Он хотел сказать, что вовсе не это имел в виду. Но правда была в том, что такие мысли действительно мелькали у него в голове.
— Нет! Никогда тебя не презирал, Пи Ти. Я знаю, ты не тот, кем тебя все считают. Эти деревенщины только и делают, что сплетничают, а ты никогда не обращал на это внимания. Если бы ты слушал всё, что они говорят, половина из них уже давно получила бы плёткой.
— А если всё, что они говорят, правда? — Тиратхон ослабил объятия и немного отступил, чтобы заглянуть Рати прямо в глаза. — А если мне действительно плевать на их слова, потому что всё это правда? Они всё ещё ничего бы для тебя не значили?
— Меня не интересуют женщины. И я не томлюсь по мужскому обществу. У меня никогда не было подобных желаний. Но... если однажды я действительно кого-то полюблю и окажется, что это мужчина? Ты бы всё равно не стал меня презирать?
Рати застыл, всё ещё находясь в объятиях Тиратхона, хоть и в более слабых. Вопросы клубились в голове, спутывали мысли, и он не мог найти ответа. Он просто стоял, глядя в глаза Тиратхона — глаза, в которых тихо горела мольба.
— Ты не ответил сразу. Значит, это уже ответ, да?
Рати крепко вцепился в рубашку Тиратхона, опустив голову, чтобы не видеть этих грустных глаз. Всё это ведь было лишь «если бы» — просто гипотеза. Так почему же было так трудно ответить? Он мог бы сказать что-нибудь доброе, чтобы развеять напряжение. Но вместо этого сердце ныло.
Прежде чем он успел собрать мысли, Тиратхон сделал шаг назад, осторожно высвободив свою рубашку из его рук. Но едва он успел отойти на пару шагов, как Рати снова вцепился в ткань, остановив его.
Он не знал, зачем это сделал. Просто знал: если Тиратхон сейчас уйдёт, они могут больше никогда не увидеться. От одной лишь мысли об этом его сердце забилось быстрее. Не должно было иметь значения, кого любит Тиратхон — мужчин или женщин. Он всё равно оставался тем самым Пи Ти, любимым Пи Ти... разве нет?
Это была единственная мысль, за которую Рати мог уцепиться. Но слова так и не сорвались с его губ. Они дрогнули и тут же замерли.
— Теперь я понимаю, почему ты не хотел, чтобы я говорил о своём отъезде в твоём присутствии. Потому что это правда пугает, да?

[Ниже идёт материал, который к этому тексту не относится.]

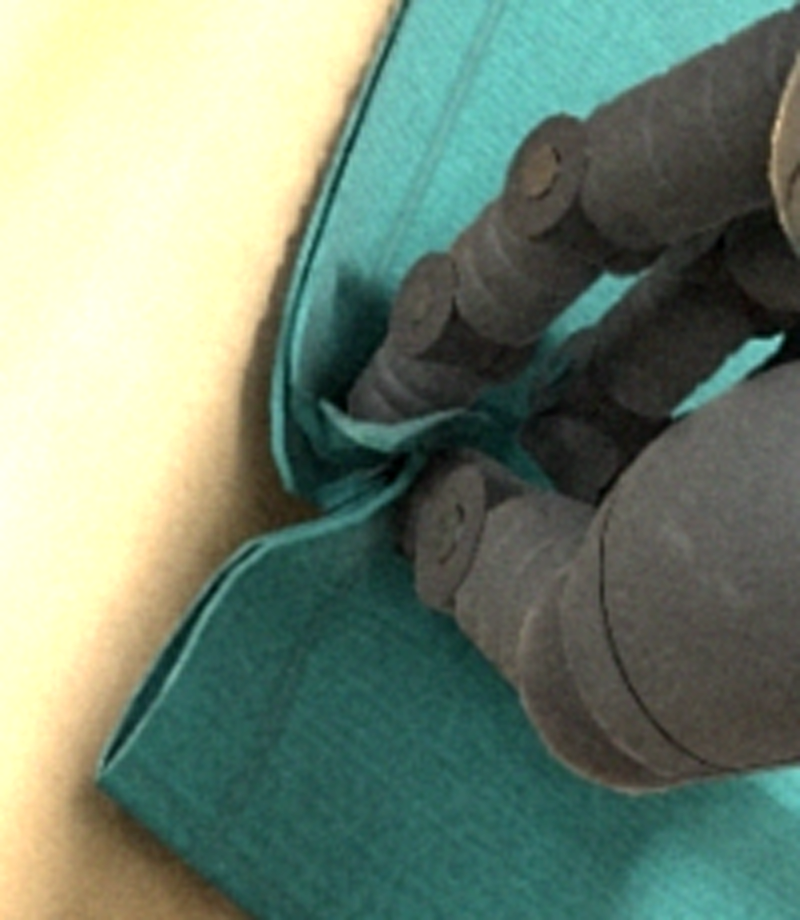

Куда страшнее, чем ты думаешь, — подумал Тиратхон. Но вслух сказал только одно, с усталой улыбкой, не коснувшейся глаз:
— Поэтому ты пытаешься меня удержать?
— Неважно, кого ты полюбишь. Я поддержу, обещаю. Тот, кто сможет завоевать твоё сердце, должен быть по-настоящему особенным. А если кто-то осмелится говорить о тебе плохо, я встану и защищу тебя. Клянусь. И я...

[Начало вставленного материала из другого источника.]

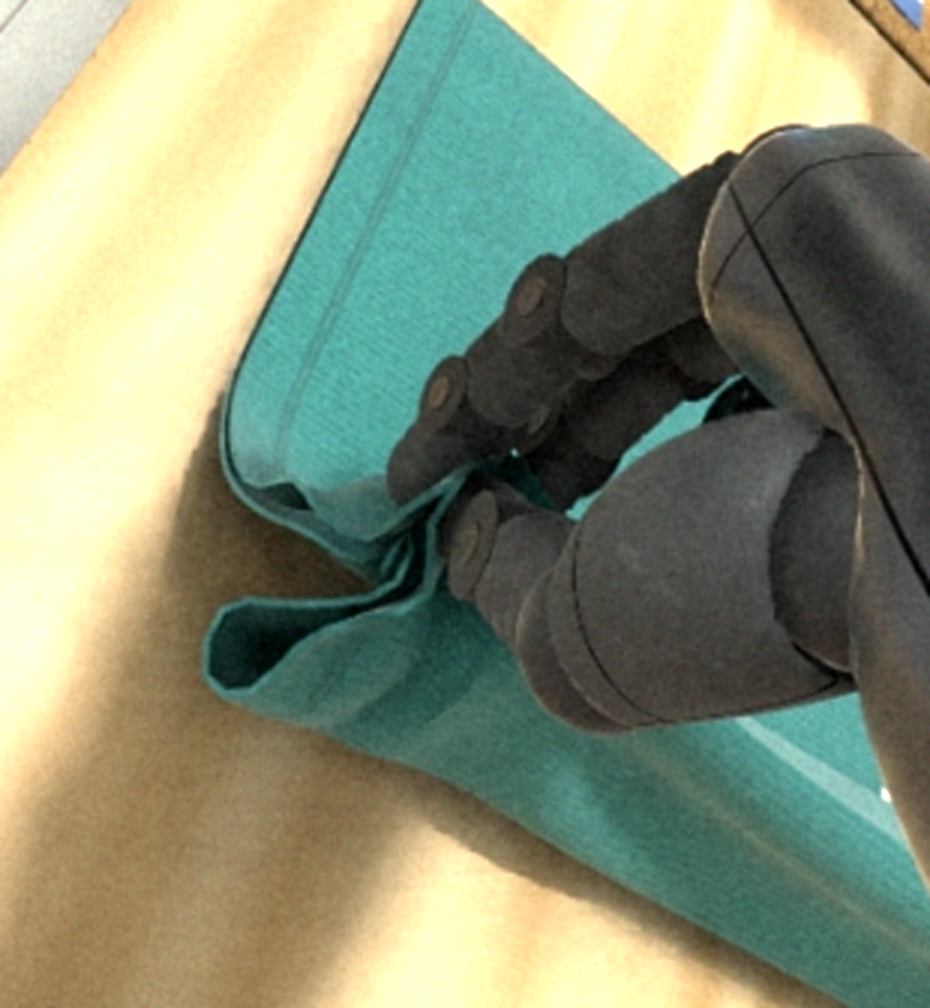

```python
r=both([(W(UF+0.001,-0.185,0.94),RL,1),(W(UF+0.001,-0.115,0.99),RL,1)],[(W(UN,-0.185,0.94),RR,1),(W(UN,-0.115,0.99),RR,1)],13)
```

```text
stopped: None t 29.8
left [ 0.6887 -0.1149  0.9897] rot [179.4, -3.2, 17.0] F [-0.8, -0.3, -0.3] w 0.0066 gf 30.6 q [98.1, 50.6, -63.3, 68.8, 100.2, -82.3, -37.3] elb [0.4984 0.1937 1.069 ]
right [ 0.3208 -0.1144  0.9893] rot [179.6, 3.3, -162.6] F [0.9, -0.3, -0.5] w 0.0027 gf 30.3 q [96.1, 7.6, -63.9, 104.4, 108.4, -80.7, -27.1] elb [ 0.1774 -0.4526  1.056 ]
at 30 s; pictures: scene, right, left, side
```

Слова Рати повисли в воздухе, когда Тиратхон нежно поднял его подбородок. Когда он приблизился, Рати сам не понял, откуда в нём взялась такая робость. Он задержал дыхание и зажмурился. Но страха, которого он ожидал, не было.
Сначала последовал долгий, мягкий поцелуй в лоб. Потом медленный, почти церемониальный, в переносицу. И ничего пугающего в этом не было.
Даже сейчас он не мог описать всё происходящее словами. Но знал одно, в этих поцелуях было больше тепла, чем в их объятии. И это тепло... он не хотел отпускать.
Когда Рати открыл глаза, перед ним никого не оказалось. Он даже не успел задать ни одного вопроса. Осталось лишь биение его сердца, и оно было совсем не таким, как прежде.